Sorry I never answered this. I'm not really sure what the deal is, but I know a little.

A whois lookup on the domain gives this result. I wish I had tried this before. There are 2 important pieces of information here. One is the domain servers, which point to machines in the domain. Astraweb is a web hosting company. Apparently, from their front page, they use the FreeBSD operating system (plus Apache on intel hardware.) The second piece of information from the whois page is that the database was last updated on 16-Nov-2001 (yesterday.) That's why I wish I had looked earlier.
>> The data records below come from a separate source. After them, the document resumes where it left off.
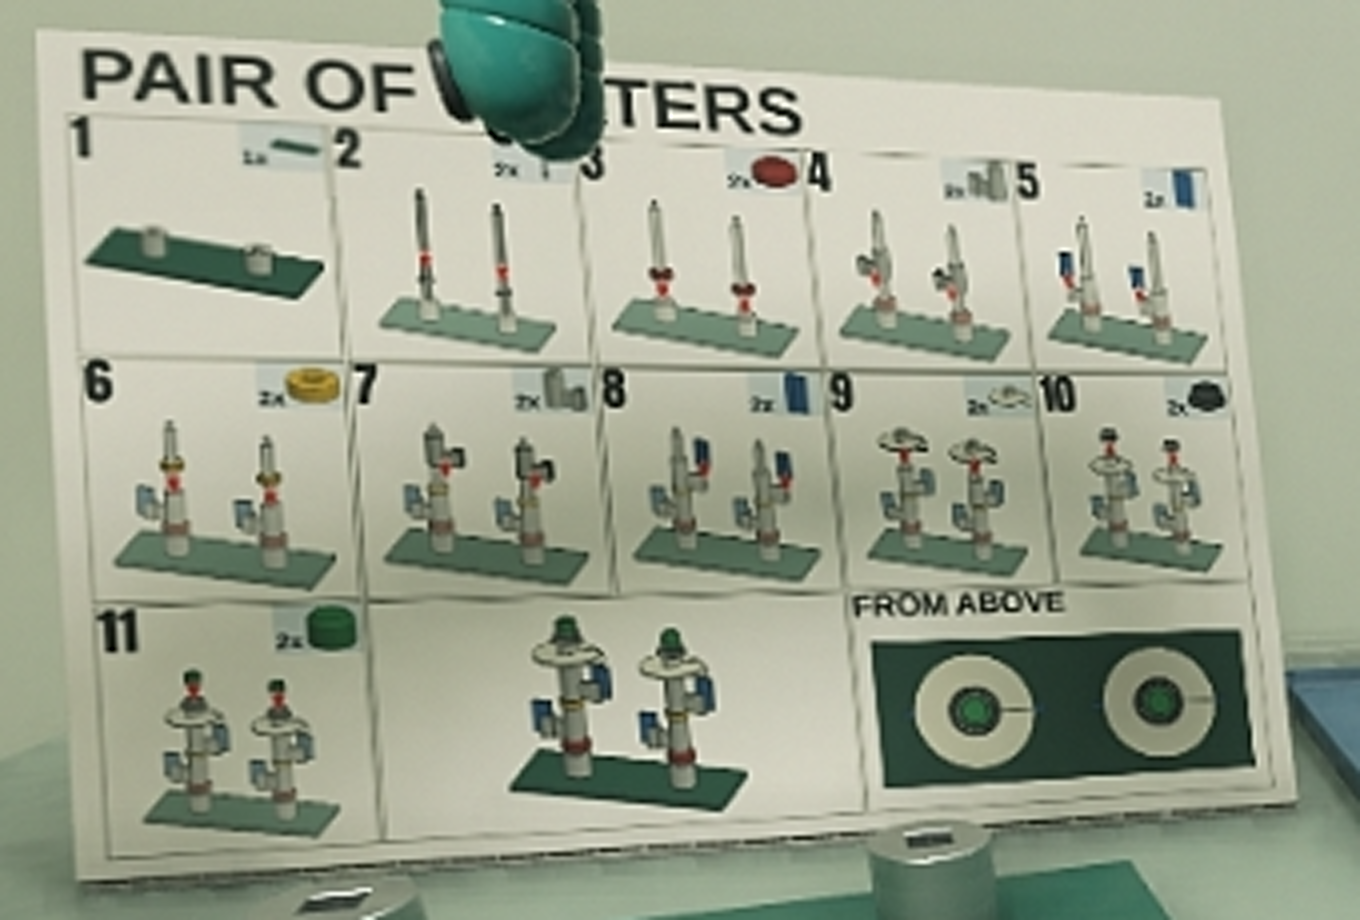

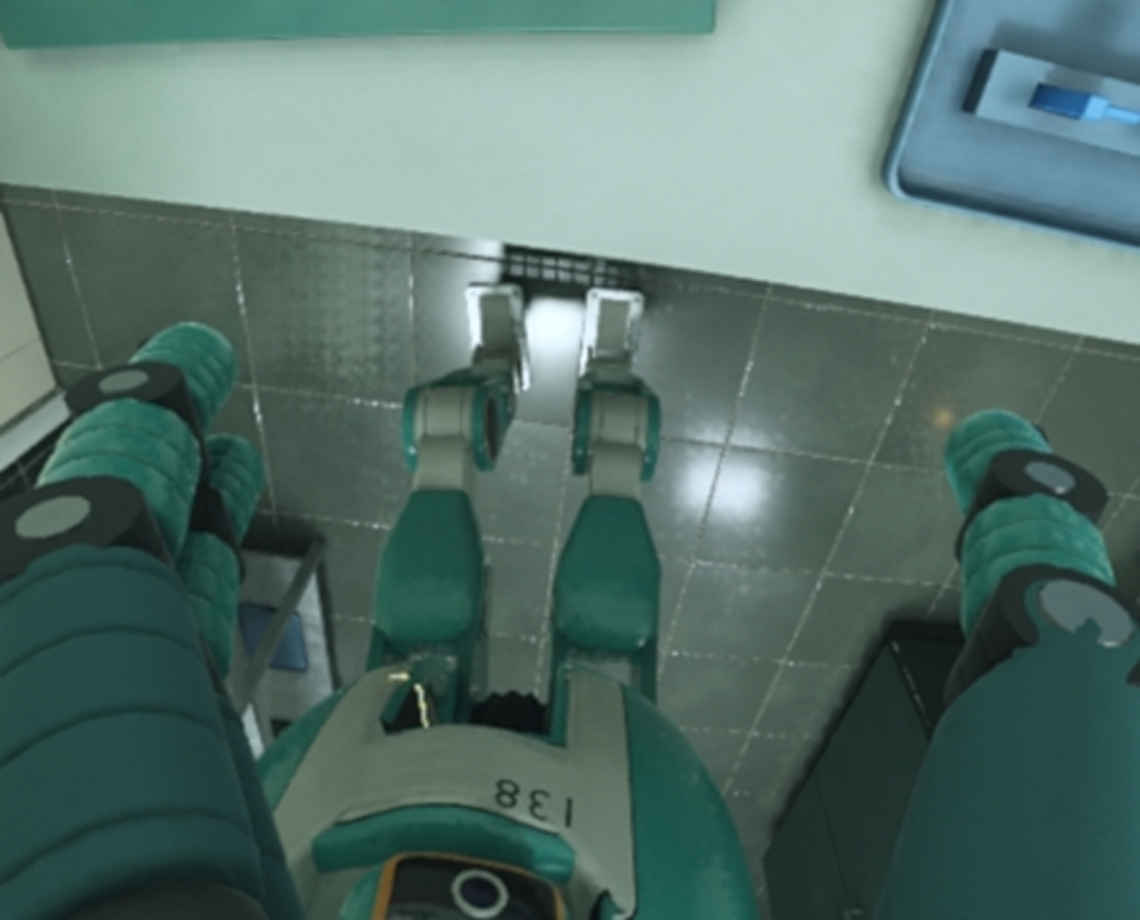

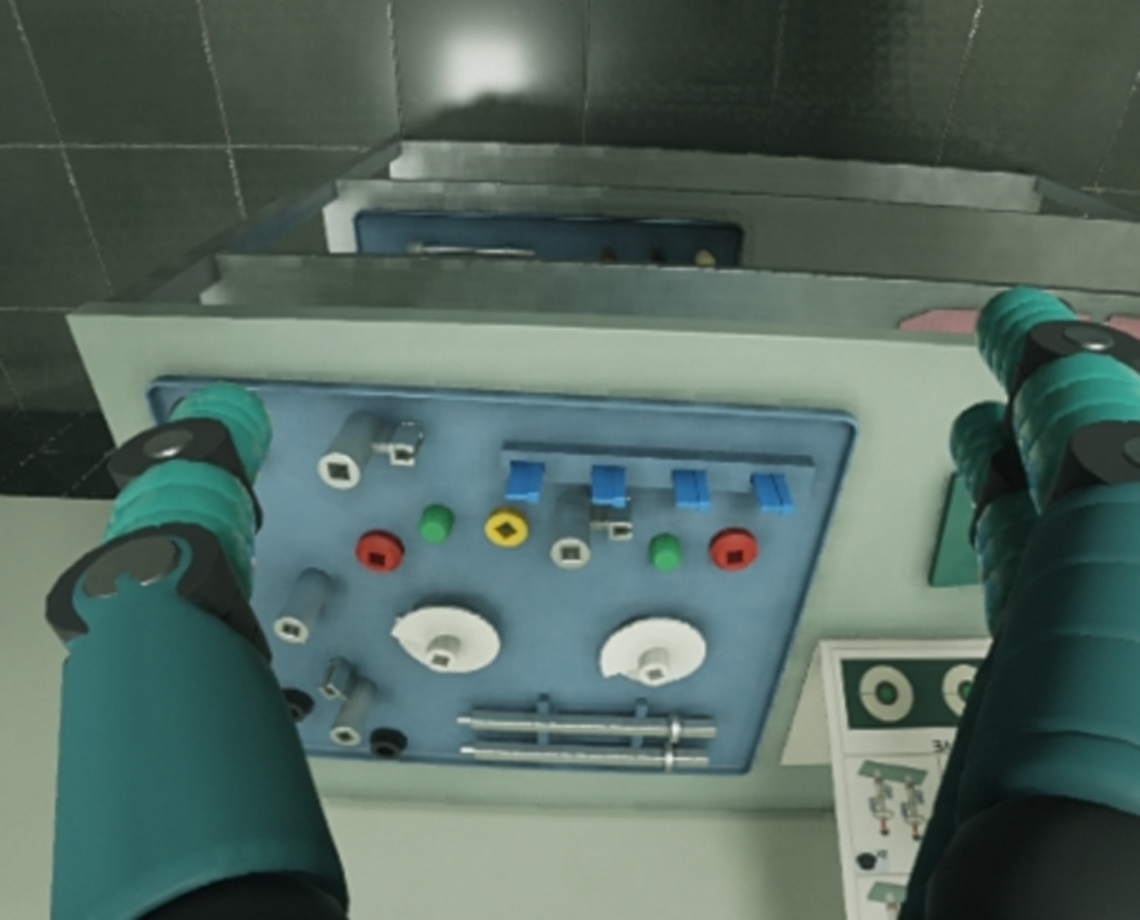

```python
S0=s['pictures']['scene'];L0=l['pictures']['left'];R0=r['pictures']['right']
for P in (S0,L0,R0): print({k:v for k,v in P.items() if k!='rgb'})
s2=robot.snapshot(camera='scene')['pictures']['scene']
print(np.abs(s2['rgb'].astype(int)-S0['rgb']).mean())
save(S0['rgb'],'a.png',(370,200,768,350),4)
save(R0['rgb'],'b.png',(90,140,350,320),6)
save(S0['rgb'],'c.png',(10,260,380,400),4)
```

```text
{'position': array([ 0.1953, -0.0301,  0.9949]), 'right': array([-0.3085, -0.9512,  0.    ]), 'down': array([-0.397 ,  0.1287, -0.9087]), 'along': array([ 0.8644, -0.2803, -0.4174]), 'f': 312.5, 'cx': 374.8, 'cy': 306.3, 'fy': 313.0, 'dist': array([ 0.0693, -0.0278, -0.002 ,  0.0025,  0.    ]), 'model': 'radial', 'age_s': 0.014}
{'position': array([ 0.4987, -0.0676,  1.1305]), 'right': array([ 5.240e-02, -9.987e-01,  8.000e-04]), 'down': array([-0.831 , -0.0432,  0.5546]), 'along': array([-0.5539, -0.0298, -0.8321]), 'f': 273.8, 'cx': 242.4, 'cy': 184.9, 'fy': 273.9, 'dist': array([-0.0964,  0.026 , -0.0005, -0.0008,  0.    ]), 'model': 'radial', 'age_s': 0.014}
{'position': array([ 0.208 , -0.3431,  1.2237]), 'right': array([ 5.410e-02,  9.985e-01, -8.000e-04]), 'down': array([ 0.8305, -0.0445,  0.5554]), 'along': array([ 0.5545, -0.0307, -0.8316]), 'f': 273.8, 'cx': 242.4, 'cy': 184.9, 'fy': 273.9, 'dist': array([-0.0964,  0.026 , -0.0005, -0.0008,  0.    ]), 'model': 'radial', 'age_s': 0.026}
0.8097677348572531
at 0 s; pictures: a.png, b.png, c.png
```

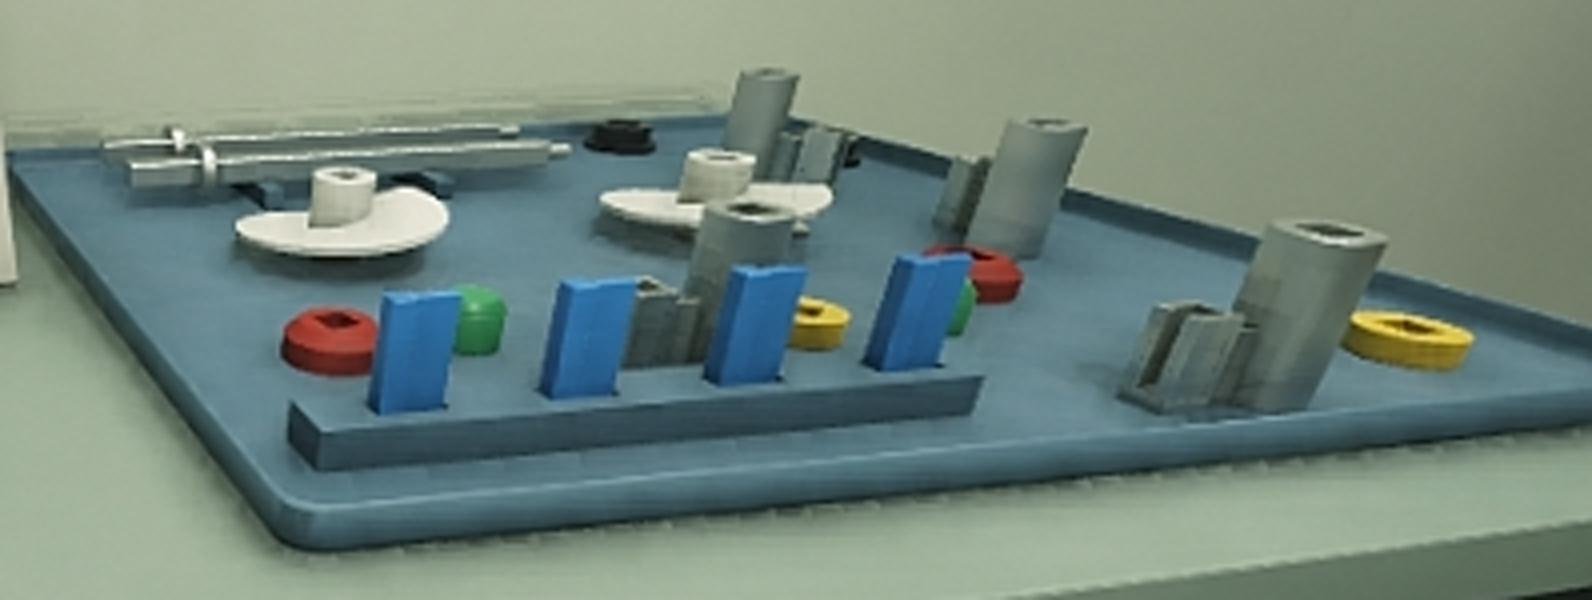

Now, if we check what the site is running using the handy netcraft what's that site running? feature we can see that something strange did happen. Remember that the whois above pointed us to the FreeBSD running Astraweb. The netcraft results contain a bit of history. At the bottom of that page you can see that as of 4 november 2000, was running on a FreeBSD machine in a netblock owned by Astraweb. But then on 13 november 2001 it was changed to a Windows 2000 machine in a netblock owned by USinternetworking. I'm guessing this change resulted in the screw up involving the american cancer society. I'm also guessing that the changes recorded in the whois as being made yesterday (nov. 16) are even now propogating throughout the system. Probably by Monday most people will be seeing the correct site again (that's my guess.)

But as to why this change was made, it's hard to say. The DNS can be cracked. So it could have been a malicious change to the DNS records made a third party. Why they would point it at the American Caner Society I do not know (you'd think if it was malicious they would point it at a porn site, or a rival animation site, or at something that seemed funny.) Or it could have been a legitimate error.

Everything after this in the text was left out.